The chances are very good that as you read this, Carrie Hanson and her company The Seldoms are in the midst of an intercontinental creative exchange, at work on a new piece with the Taipei-based company WCdance, who came to Chicago for the first time early this month. Hanson has found a sympathetic artist in WCdance’s founder/director WenChung Lin, a former dancer with Bill T. Jones/Arnie Zane Dance Company. The partnership seems to be a felicitous one; Hanson and The Seldoms have gained a reputation for paying particular attention to place in the creation of dances, be it an unconventional venue like an empty swimming pool or a cargo container, or, most recently, a traditional venue deconstructed. Their last production took place in various spots around the Harris Theater—the stairs, backstage, the bathrooms as much as they were able—in a meta-narrative about the audience experience.
Lin has dealt conceptually with space too, if not in a site-specific vein, at least in a restrictive one. He has created an ongoing series of dances (that I very much hope will be in the repertory shared part of the program) around notions of smallness, and a concept he has coined “Miniature Theater.” The first installment took place in a three-square-meter glass box, the second was set to Western and Eastern love songs in a similarly confined stage. In the third, the dancers get small, moving giant white puzzle pieces around the stage like children who have entered the world of their building blocks.

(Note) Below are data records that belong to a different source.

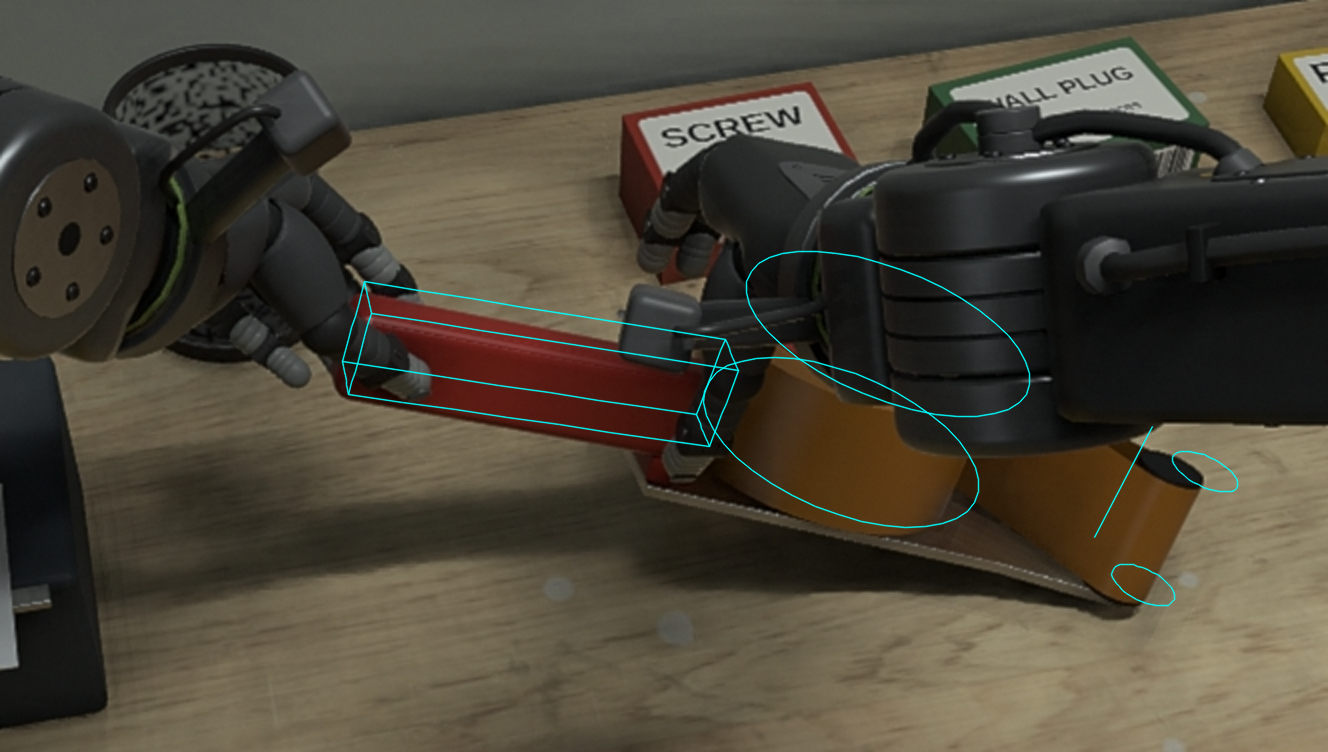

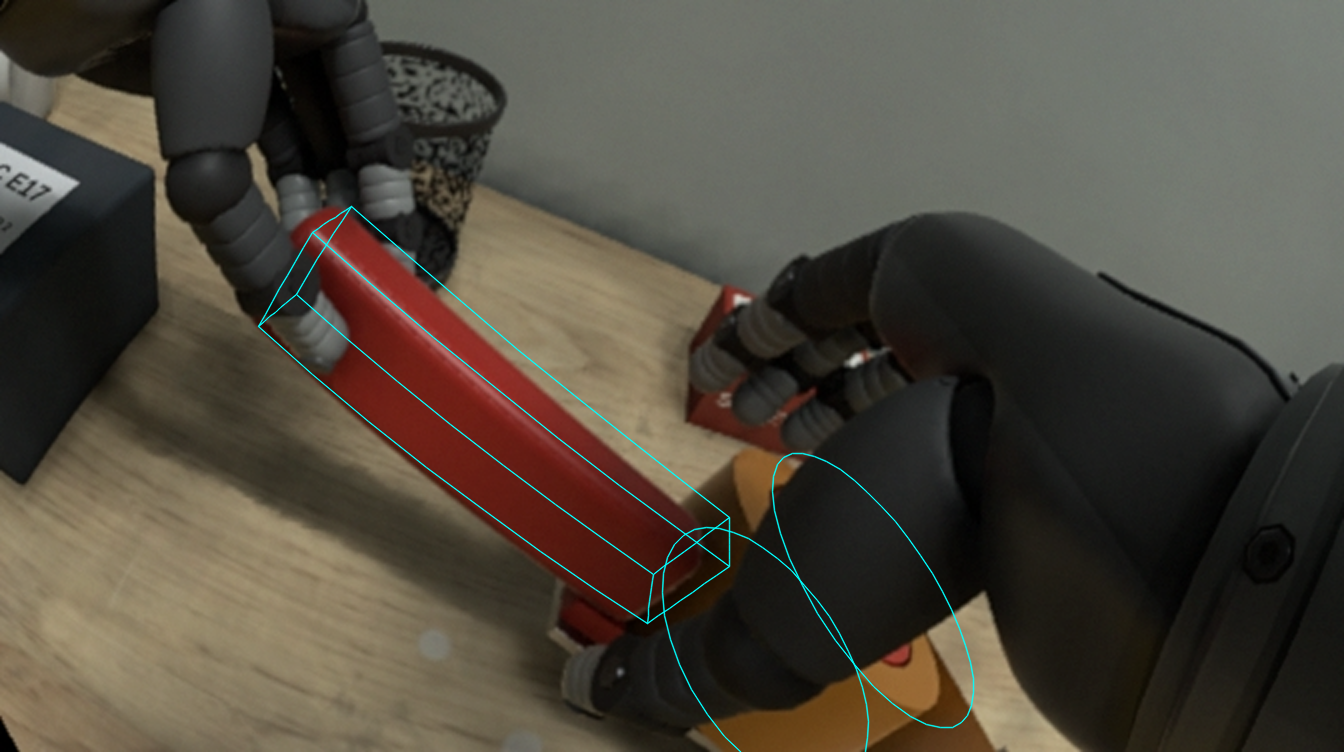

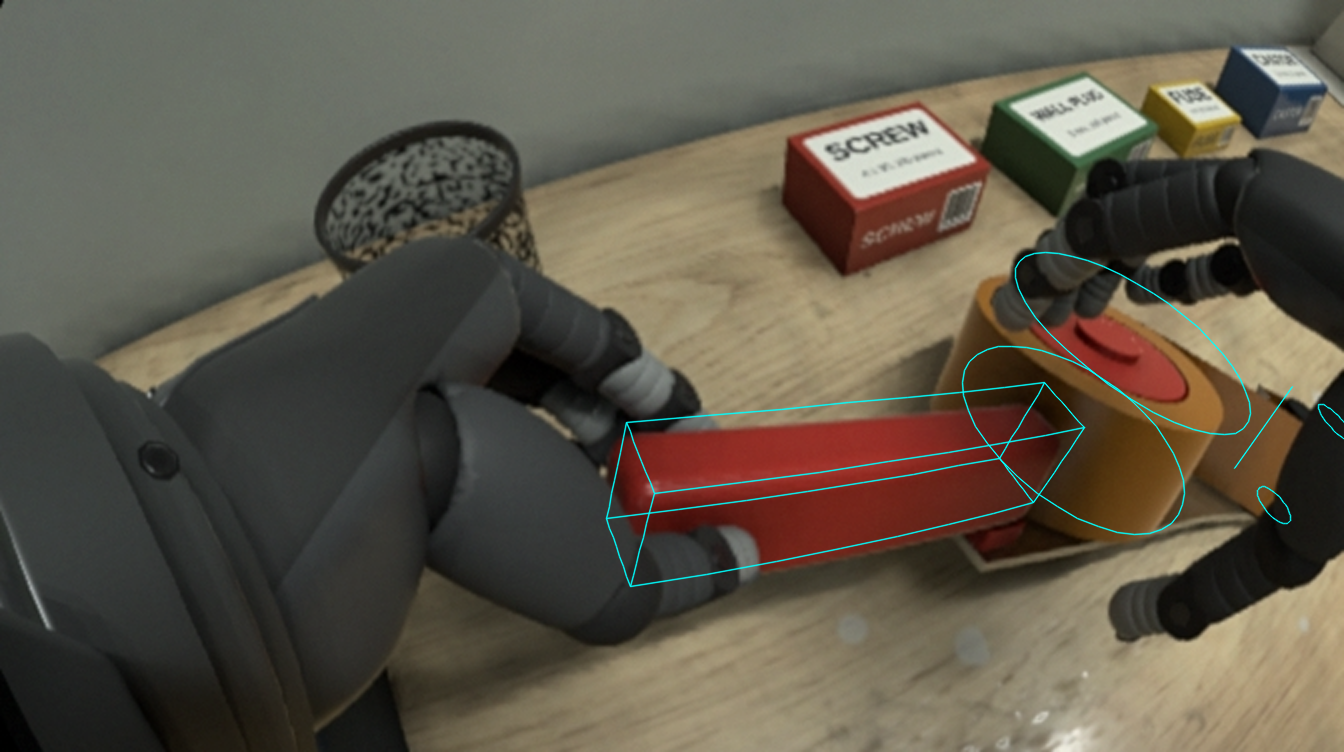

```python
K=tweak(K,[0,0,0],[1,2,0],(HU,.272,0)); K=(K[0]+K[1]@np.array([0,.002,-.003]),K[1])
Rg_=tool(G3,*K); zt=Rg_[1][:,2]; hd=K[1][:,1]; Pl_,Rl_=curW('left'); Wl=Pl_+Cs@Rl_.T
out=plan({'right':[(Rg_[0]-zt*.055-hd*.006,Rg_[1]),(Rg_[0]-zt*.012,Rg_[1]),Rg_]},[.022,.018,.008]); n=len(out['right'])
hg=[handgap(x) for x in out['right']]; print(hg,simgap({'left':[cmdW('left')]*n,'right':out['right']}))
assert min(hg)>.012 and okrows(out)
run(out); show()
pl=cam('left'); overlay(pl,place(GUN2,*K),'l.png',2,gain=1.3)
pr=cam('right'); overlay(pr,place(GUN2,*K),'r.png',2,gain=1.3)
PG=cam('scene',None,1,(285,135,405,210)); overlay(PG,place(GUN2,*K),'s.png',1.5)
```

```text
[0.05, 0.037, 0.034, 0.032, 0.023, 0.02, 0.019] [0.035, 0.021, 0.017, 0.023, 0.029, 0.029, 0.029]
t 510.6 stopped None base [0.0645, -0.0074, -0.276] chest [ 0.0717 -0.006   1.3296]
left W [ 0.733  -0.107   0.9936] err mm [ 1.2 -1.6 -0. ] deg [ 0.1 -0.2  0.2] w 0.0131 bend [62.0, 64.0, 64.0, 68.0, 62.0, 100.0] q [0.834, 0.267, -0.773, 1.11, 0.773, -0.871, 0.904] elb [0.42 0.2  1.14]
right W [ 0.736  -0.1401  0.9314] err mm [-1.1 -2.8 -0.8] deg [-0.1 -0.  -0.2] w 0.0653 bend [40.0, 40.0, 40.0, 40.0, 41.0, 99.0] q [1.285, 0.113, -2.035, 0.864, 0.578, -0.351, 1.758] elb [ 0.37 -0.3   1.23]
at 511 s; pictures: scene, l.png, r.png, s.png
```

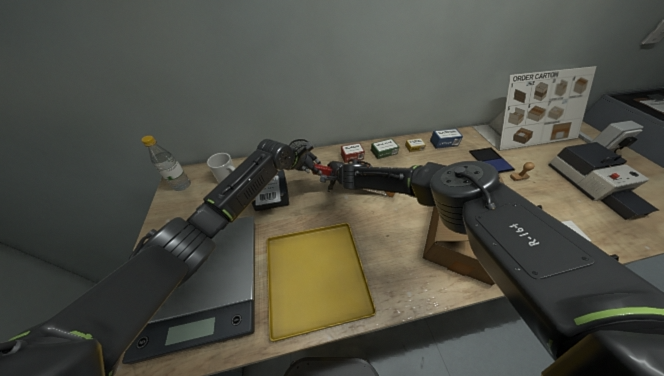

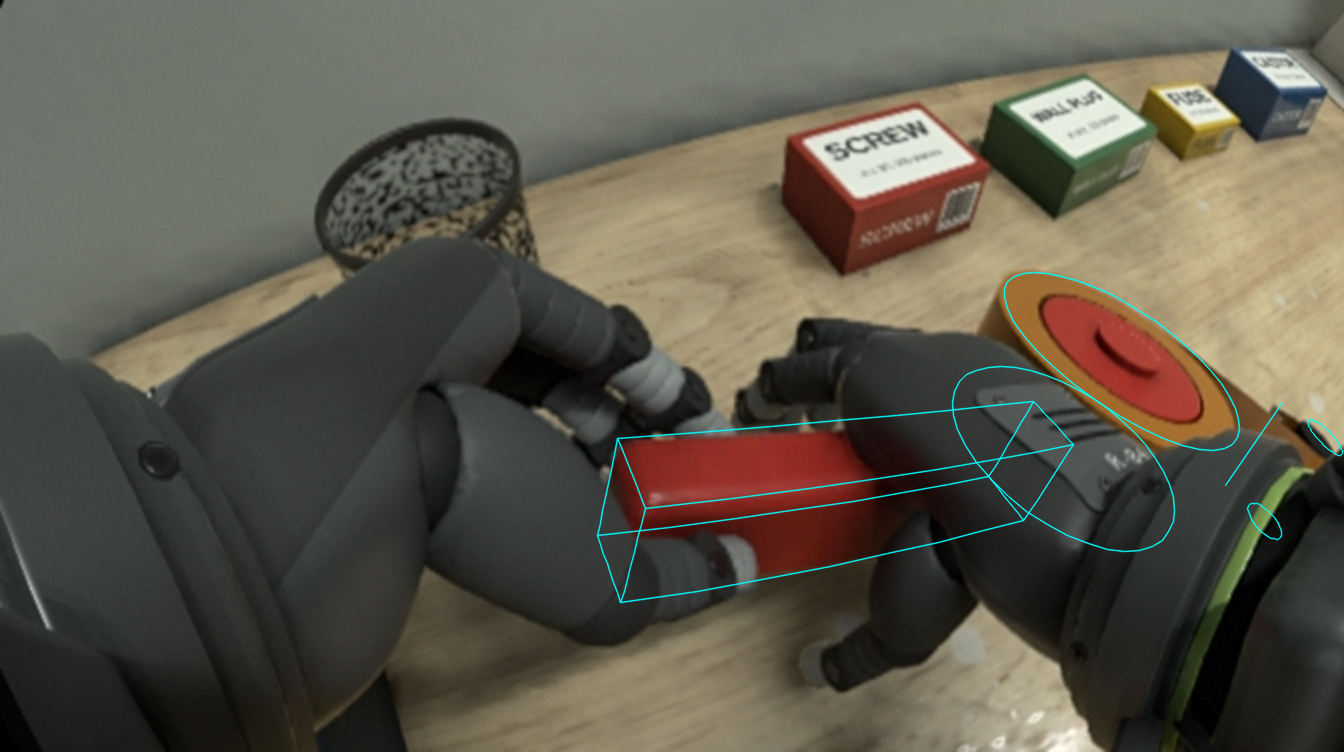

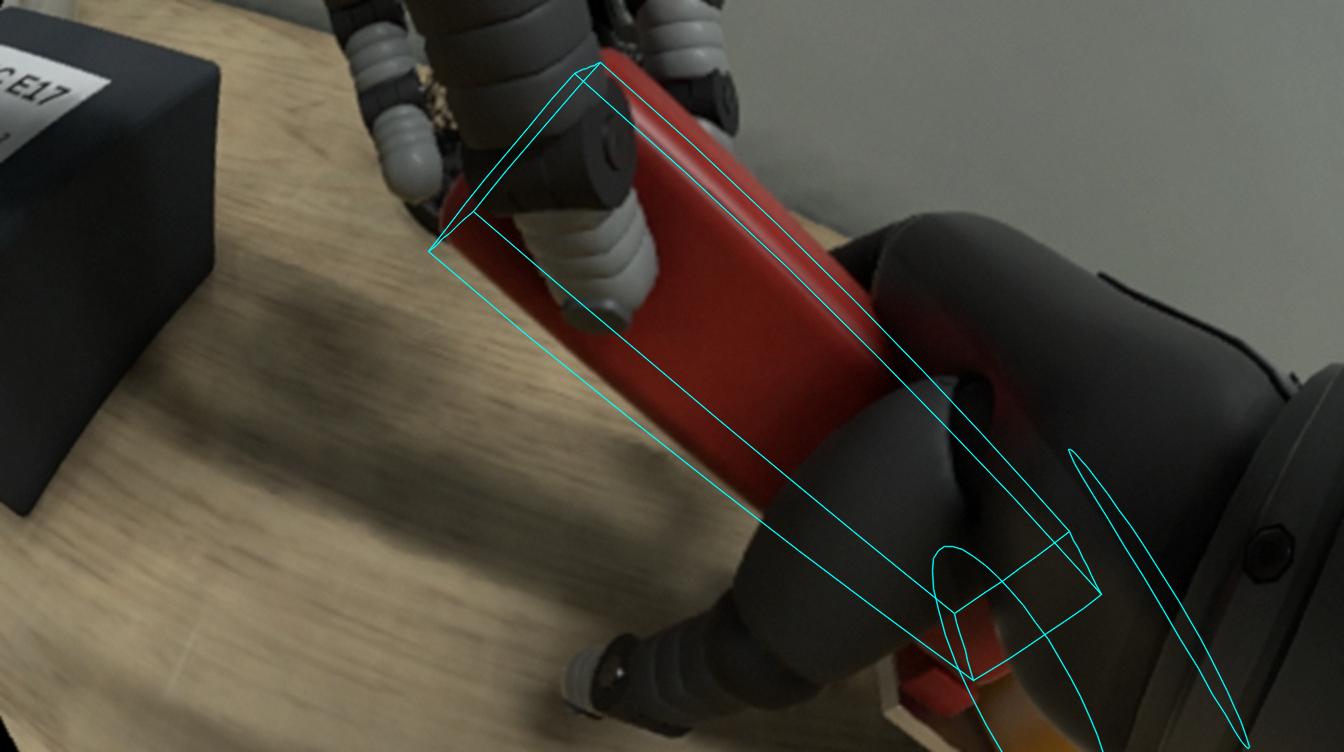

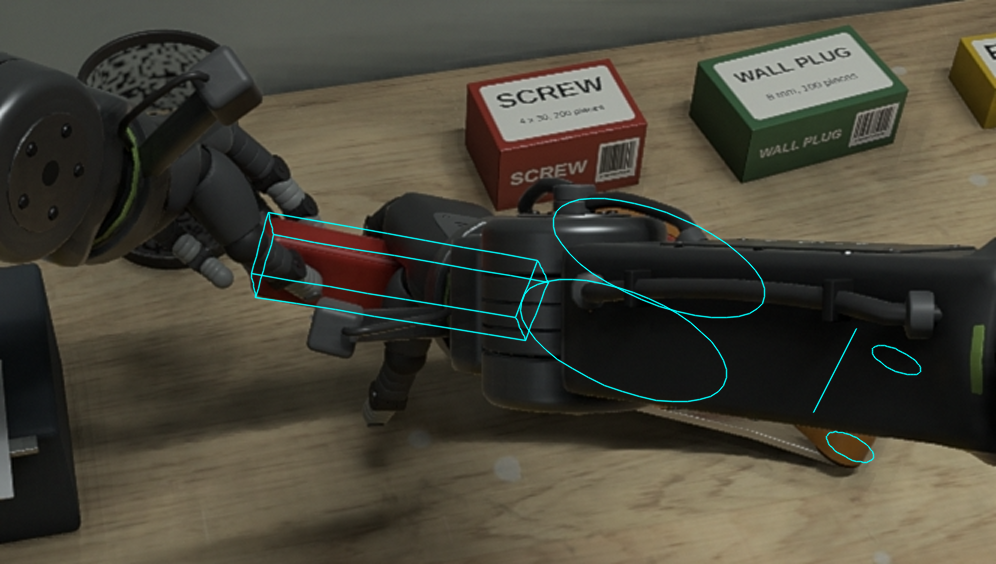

This collaboration between the companies is first in a two-parter, made possible by a MacArthur Foundation grant; we in Chicago will see the result of a month-long collaboration at the Ruth Page Center at the end of June. Then, in November, Hanson and crew travel to Taipei to work with WCdance under Lin’s direction. We can hope the fruits of those labors make it back across the Pacific as well. (Sharon Hoyer)
At the Ruth Page Center for the Arts, 1016 North Dearborn, June 28-June 30 at 8pm, July 1 at 3pm. $20.